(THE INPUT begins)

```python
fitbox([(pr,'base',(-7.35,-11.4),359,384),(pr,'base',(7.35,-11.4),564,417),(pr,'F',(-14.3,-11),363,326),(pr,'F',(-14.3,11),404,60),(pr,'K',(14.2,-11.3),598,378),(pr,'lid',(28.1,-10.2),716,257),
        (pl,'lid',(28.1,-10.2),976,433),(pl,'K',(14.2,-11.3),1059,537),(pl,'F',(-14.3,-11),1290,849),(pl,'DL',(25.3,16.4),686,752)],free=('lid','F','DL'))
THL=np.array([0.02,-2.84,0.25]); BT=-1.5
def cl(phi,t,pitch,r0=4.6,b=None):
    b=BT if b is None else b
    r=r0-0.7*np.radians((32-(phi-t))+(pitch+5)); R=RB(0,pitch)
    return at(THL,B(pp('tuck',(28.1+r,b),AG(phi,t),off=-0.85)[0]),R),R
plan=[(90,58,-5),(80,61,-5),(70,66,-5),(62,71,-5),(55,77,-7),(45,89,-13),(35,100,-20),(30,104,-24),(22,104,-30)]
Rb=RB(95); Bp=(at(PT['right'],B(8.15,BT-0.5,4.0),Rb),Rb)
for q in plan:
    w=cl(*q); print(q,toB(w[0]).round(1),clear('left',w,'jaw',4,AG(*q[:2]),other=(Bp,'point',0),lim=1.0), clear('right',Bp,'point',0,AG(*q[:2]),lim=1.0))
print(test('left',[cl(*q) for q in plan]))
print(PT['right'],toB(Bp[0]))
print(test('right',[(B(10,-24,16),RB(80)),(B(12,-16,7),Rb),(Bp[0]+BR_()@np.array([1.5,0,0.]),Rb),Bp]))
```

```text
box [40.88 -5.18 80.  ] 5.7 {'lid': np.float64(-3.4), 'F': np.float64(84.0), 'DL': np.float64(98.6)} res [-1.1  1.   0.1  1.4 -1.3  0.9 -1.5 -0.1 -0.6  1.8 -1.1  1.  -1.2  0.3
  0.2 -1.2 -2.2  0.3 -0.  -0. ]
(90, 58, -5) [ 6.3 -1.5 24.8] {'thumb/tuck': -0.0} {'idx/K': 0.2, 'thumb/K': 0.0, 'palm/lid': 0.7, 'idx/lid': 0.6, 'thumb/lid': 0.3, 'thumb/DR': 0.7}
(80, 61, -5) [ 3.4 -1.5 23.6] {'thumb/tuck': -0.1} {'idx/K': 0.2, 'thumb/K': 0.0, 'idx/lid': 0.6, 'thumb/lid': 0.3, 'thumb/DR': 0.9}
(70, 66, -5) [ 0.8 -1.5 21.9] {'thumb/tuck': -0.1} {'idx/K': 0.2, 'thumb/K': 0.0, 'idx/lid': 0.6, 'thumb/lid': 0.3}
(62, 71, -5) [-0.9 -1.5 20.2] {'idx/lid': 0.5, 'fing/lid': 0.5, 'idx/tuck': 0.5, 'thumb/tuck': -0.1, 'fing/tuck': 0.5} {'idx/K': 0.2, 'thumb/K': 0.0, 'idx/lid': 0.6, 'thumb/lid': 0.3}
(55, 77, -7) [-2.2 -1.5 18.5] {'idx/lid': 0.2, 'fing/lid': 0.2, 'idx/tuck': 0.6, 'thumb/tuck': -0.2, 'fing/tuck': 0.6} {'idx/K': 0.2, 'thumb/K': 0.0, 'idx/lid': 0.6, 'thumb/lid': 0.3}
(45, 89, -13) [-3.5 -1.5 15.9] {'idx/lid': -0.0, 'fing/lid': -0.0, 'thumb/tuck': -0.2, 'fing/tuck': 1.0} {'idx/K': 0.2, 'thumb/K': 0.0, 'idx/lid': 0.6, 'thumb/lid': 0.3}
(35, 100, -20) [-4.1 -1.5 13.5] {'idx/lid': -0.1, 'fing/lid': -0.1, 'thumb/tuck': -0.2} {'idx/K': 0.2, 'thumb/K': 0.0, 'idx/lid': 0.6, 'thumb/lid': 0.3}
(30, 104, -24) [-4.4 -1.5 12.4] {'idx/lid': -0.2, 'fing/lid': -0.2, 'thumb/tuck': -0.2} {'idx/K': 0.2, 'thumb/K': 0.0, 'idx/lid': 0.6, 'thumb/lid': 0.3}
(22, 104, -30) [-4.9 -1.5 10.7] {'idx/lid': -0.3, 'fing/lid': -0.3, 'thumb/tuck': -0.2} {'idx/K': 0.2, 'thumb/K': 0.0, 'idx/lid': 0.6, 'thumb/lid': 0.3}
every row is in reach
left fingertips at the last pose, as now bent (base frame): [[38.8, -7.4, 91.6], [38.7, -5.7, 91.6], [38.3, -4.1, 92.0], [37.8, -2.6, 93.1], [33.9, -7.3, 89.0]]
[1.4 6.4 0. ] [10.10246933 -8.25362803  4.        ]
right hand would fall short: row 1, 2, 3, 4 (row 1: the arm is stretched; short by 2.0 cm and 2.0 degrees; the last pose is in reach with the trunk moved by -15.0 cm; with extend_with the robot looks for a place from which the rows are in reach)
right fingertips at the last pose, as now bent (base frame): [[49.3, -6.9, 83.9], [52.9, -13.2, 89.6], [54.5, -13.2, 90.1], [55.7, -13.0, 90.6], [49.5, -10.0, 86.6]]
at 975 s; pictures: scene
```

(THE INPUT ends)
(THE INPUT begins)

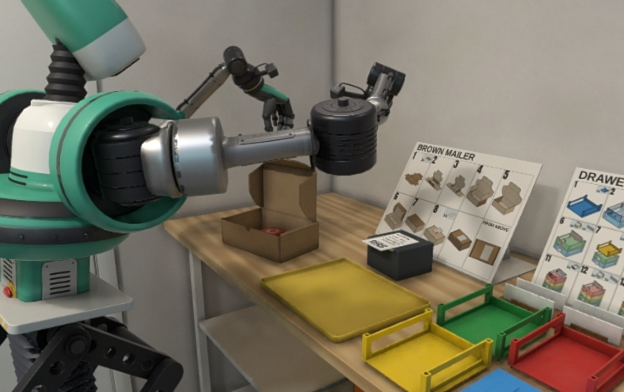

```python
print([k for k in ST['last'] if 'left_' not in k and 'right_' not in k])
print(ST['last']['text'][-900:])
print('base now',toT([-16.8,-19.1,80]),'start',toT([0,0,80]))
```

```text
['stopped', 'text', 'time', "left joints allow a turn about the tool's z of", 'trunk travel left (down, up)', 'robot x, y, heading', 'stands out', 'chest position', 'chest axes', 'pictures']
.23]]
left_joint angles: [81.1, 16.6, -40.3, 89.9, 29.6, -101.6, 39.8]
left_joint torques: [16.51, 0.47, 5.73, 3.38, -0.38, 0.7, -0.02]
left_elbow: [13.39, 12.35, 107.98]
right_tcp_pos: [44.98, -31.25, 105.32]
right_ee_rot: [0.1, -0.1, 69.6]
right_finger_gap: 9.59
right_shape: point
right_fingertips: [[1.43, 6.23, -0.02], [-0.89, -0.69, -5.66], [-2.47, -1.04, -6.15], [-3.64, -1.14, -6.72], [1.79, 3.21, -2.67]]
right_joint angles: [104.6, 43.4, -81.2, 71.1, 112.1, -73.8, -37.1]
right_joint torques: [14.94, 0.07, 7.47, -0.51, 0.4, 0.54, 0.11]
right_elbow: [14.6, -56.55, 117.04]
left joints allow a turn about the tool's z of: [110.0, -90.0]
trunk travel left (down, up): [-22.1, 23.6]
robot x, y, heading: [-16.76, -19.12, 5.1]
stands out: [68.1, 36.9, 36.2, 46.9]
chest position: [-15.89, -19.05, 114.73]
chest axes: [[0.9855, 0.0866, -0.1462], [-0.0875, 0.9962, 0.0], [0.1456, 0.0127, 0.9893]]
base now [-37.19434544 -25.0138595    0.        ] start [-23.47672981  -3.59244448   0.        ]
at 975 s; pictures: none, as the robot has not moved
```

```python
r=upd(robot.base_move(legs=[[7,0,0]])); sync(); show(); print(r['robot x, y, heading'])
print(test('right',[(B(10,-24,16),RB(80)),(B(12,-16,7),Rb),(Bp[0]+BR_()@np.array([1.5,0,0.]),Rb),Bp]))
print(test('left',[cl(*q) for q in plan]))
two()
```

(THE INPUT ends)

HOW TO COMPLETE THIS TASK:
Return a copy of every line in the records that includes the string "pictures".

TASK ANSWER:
at 975 s; pictures: scene
['stopped', 'text', 'time', "left joints allow a turn about the tool's z of", 'trunk travel left (down, up)', 'robot x, y, heading', 'stands out', 'chest position', 'chest axes', 'pictures']
at 975 s; pictures: none, as the robot has not moved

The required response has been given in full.